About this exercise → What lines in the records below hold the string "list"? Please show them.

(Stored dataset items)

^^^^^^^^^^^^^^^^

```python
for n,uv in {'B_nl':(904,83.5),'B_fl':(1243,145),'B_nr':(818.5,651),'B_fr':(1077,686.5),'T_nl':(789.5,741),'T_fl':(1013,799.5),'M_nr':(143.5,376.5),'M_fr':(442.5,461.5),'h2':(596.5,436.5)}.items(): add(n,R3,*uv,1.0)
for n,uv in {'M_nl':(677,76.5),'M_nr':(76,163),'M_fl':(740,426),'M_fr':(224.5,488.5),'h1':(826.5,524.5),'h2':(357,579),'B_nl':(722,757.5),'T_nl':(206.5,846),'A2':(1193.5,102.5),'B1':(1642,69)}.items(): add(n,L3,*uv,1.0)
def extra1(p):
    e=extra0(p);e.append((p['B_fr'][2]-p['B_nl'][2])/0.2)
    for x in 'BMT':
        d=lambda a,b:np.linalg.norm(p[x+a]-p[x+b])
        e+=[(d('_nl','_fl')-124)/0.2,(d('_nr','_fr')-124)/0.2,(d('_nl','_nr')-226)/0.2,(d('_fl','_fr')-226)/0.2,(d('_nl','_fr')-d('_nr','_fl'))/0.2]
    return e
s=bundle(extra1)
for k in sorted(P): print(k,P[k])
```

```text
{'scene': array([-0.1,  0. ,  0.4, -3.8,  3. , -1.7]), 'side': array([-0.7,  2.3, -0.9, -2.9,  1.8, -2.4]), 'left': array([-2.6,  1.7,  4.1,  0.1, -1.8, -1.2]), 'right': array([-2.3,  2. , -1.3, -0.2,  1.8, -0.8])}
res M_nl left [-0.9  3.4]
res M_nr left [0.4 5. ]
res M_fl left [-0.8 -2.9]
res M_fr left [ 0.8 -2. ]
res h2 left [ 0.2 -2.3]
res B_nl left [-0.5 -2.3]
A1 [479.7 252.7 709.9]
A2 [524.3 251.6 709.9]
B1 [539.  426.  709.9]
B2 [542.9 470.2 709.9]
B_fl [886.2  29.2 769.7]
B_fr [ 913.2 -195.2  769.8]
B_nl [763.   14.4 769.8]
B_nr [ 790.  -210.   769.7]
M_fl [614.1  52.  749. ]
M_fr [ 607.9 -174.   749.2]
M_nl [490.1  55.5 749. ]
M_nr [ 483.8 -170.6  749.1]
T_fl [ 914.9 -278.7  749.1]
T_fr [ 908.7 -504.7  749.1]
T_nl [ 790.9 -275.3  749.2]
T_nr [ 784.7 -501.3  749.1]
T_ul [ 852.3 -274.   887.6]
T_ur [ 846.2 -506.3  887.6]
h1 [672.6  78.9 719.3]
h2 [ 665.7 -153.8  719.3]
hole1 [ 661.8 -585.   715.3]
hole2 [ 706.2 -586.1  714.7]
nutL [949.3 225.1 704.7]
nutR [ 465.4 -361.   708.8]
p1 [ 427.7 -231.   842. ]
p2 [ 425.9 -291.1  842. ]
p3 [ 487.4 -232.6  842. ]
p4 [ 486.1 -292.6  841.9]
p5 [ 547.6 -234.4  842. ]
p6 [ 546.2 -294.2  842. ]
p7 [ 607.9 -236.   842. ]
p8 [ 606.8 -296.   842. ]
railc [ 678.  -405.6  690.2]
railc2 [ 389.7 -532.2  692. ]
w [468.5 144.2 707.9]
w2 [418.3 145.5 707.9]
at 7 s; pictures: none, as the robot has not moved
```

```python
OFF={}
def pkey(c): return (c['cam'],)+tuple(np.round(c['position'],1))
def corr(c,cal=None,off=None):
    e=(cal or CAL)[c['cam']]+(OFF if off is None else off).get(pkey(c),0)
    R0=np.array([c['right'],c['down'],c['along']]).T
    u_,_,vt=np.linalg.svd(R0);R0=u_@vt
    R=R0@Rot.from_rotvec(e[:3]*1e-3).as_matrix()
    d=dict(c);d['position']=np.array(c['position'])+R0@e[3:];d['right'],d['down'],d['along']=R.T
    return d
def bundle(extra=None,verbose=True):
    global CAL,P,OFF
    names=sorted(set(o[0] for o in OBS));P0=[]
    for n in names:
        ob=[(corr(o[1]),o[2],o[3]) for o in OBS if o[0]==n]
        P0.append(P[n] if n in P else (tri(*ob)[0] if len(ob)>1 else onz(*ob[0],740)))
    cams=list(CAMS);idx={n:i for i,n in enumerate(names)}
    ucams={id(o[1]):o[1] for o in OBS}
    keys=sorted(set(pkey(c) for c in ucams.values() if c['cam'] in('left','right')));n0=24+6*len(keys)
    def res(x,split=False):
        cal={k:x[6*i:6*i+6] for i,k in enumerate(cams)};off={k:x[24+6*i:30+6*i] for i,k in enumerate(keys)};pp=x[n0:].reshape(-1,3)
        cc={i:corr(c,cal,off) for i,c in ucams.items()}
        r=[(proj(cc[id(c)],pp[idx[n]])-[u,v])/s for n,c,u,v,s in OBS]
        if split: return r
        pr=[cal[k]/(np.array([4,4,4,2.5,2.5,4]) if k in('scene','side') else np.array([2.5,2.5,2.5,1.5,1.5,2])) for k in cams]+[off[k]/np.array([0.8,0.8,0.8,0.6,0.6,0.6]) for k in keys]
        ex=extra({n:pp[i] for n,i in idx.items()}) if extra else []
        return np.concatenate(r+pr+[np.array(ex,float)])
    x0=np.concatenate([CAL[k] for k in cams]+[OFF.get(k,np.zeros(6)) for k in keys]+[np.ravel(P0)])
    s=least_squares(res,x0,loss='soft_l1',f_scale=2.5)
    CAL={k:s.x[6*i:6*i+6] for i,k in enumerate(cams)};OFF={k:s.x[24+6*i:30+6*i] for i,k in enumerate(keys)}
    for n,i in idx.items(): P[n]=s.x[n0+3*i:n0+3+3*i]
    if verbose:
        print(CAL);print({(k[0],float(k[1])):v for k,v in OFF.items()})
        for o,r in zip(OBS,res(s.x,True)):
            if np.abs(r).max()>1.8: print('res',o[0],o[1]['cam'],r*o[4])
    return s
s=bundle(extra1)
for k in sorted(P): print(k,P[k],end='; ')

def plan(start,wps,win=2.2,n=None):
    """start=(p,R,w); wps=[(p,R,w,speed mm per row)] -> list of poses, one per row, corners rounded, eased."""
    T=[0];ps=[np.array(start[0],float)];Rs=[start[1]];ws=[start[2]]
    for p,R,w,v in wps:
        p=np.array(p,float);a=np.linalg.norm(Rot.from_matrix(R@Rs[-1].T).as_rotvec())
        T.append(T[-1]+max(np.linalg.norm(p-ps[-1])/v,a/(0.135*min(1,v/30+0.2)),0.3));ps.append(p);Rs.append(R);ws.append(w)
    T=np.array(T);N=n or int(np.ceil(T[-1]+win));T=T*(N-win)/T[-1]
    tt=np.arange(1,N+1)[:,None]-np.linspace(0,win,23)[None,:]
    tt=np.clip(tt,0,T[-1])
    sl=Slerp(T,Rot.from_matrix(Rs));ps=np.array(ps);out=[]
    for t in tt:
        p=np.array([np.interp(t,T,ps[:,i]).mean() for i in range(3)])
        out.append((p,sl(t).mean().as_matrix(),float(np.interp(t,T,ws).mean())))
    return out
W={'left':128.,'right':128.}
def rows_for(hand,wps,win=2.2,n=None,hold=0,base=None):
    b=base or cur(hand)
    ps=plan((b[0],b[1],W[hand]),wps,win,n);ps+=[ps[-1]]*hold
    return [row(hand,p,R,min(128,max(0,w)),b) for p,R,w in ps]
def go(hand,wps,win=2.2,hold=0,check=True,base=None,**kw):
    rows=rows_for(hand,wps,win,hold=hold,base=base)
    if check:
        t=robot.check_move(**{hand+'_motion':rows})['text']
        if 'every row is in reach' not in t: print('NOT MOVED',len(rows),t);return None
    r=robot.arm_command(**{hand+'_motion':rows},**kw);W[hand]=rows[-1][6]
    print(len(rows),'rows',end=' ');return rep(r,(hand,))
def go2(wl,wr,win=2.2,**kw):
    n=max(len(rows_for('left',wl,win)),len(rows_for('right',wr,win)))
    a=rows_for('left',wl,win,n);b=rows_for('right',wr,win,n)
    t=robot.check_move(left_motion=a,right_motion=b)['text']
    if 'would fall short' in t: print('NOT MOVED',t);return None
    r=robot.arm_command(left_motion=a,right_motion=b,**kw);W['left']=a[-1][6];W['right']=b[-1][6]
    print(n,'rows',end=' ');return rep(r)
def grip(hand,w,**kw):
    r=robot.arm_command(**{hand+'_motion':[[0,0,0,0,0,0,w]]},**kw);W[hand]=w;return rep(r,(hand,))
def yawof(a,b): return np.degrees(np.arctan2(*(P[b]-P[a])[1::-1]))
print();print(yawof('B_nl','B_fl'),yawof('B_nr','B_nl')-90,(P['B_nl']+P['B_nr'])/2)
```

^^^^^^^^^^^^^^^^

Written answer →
    cams=list(CAMS);idx={n:i for i,n in enumerate(names)}
    """start=(p,R,w); wps=[(p,R,w,speed mm per row)] -> list of poses, one per row, corners rounded, eased."""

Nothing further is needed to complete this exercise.